I got to the meeting and the therapists are super nice, super encouraging, and kept saying how much they love Zach. Nobody pitied me. Nobody made me feel like a lousy parent. They were encouraging and made me feel like Zach has worth. (Of course I know he has worth... it's just nice to know that other people think so too.)

Zach's teacher especially loves him and appreciates the fact that I have a sense of humor. As I was leaving, she said, "Now, can you just teach the other parents to be like you?" Of course, this does not hide the fact that Zach is operating well below a kindergarten level... But at least he is in a place that takes this information and tries to help him - instead of giving up.

Tuesday, December 7, 2010

Random thoughts...

Let's see...

Ryan narrowly avoided stitches Sunday night when he dropped a plate on his big toe. We used steri strips and got the bleeding to stop. This might be the longest stretch since January that we have gone without stitches!! The craziest thing was... the plate didn't break or chip.
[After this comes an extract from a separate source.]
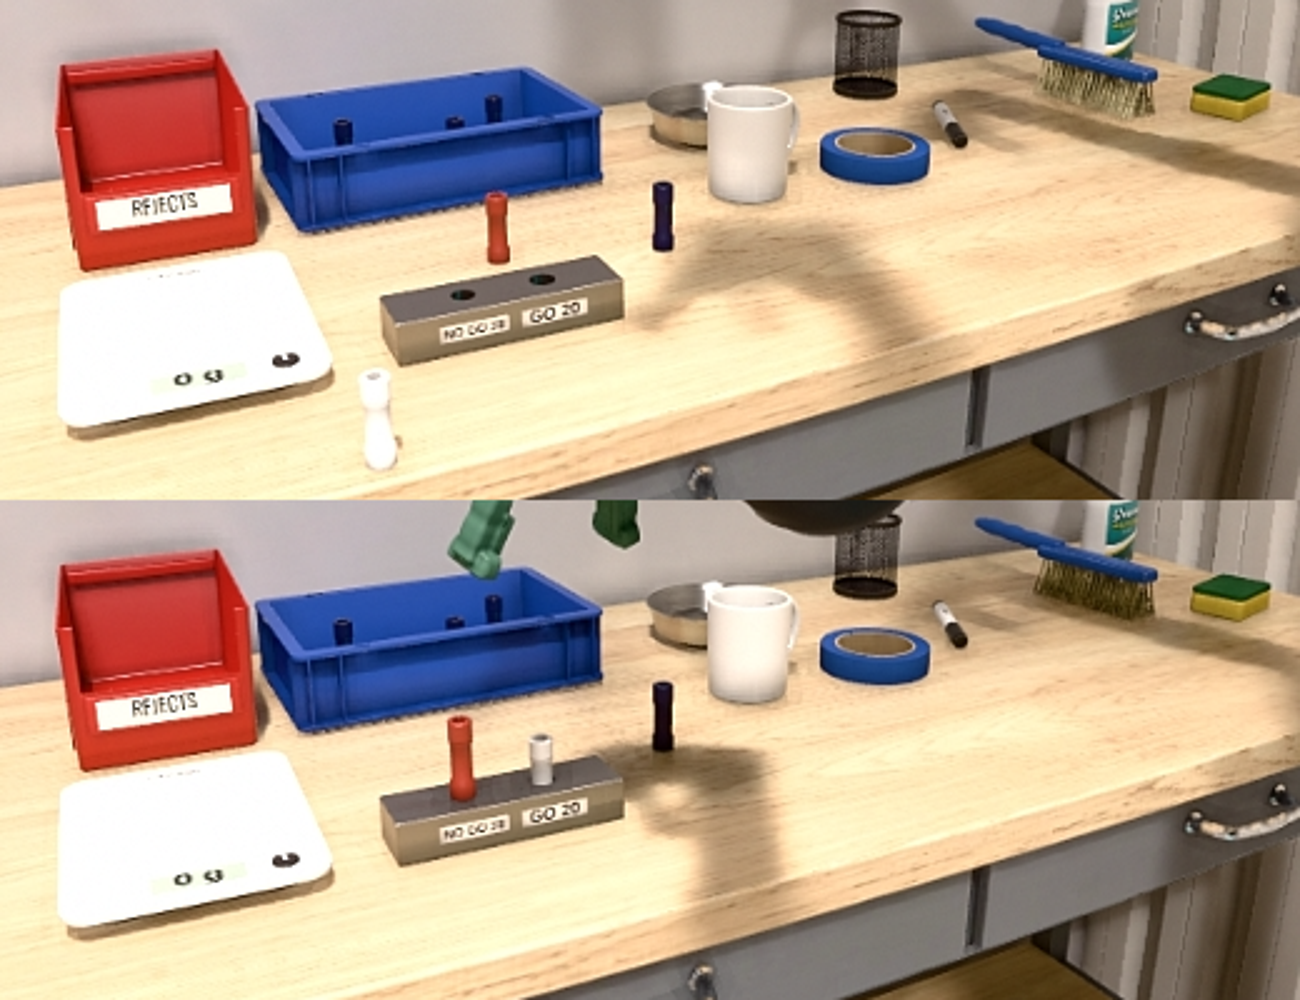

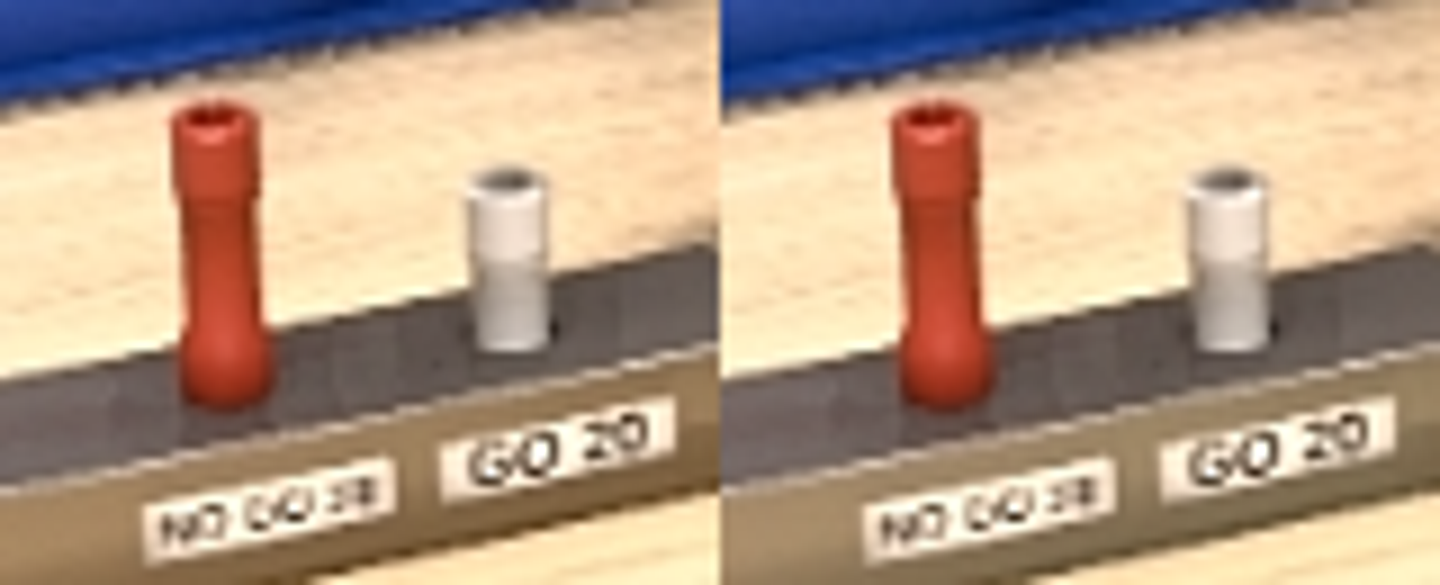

Zach informed Mark that he wants to be "Wii" when he grows up. He was Mario for halloween and has decided that he wants to be him forever. Then on Monday the firemen came to his school and he is back to being a fireman. We are going to Indianapolis to see my family for Christmas and my brother is a fireman (among other things). In years past, he has wanted to see Uncle Doug's firetrucks, but when we get there, he freaks out. So I asked Zach that since he wants to be a fireman maybe he should help Uncle Doug with his trucks. Zach said, "No, firetrucks are yucky." I'm not sure what a fireman will do without a truck, but this is Zach's world we are talking about...

Speaking of Zach's world, he will eat any food that has Buzz Lightyear on it. This opens up many options - like Macaroni and Cheese... Mr. Picky-Pants

I have Zach's IEP on Thursday. I am sooooooo happy that I switched schools. He is doing so great. His teacher sent some work home that he did and I literally teared up when I saw what he has been doing. I love his old teacher at the old school - but he is now where he needs to be!

I am in self-pity mode again and all boo-hooey about my kids not being "normal". So I mentioned this to Mark and he reminded me how good we have it! And today, as I look out and see my media center full of dreaded science fair projects, I realize that I will never have to do science fair with them - and that is another silver lining!

I lost 2.6 pounds last week! We won't talk about how I ate like a cow this past weekend and the fact that I gained 12 lbs since July. Yep, not talking about that. I am totally addicted to the kettle bell. Ok, I did it once, but I loved it. And I love the promise of long sinew-y muscles. I think that if I do the kettle bell a few times I will look like an amazing athlete. Or not.

I haven't started Christmas shopping and I won't until the week before Christmas. I do need to make 2 photobooks and Christmas cards. Ugh. Better get on it, right?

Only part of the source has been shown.